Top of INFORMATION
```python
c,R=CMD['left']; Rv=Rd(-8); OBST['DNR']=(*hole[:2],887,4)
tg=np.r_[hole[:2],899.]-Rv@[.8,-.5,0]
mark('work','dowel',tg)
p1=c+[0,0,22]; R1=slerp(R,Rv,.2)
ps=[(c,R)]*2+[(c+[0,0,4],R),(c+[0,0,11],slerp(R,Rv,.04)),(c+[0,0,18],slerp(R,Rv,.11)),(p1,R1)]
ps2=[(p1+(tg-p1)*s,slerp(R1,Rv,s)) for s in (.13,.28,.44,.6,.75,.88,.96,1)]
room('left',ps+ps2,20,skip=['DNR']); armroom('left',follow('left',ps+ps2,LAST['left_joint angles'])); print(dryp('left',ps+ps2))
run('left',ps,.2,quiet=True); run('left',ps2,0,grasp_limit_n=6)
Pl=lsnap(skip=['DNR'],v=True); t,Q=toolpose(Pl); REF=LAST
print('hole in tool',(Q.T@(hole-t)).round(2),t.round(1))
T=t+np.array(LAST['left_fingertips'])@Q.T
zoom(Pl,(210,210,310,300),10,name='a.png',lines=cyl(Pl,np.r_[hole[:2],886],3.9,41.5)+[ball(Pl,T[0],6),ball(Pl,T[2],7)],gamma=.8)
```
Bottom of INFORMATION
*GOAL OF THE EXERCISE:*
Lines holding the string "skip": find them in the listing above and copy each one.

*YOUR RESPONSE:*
room('left',ps+ps2,20,skip=['DNR']); armroom('left',follow('left',ps+ps2,LAST['left_joint angles'])); print(dryp('left',ps+ps2))
Pl=lsnap(skip=['DNR'],v=True); t,Q=toolpose(Pl); REF=LAST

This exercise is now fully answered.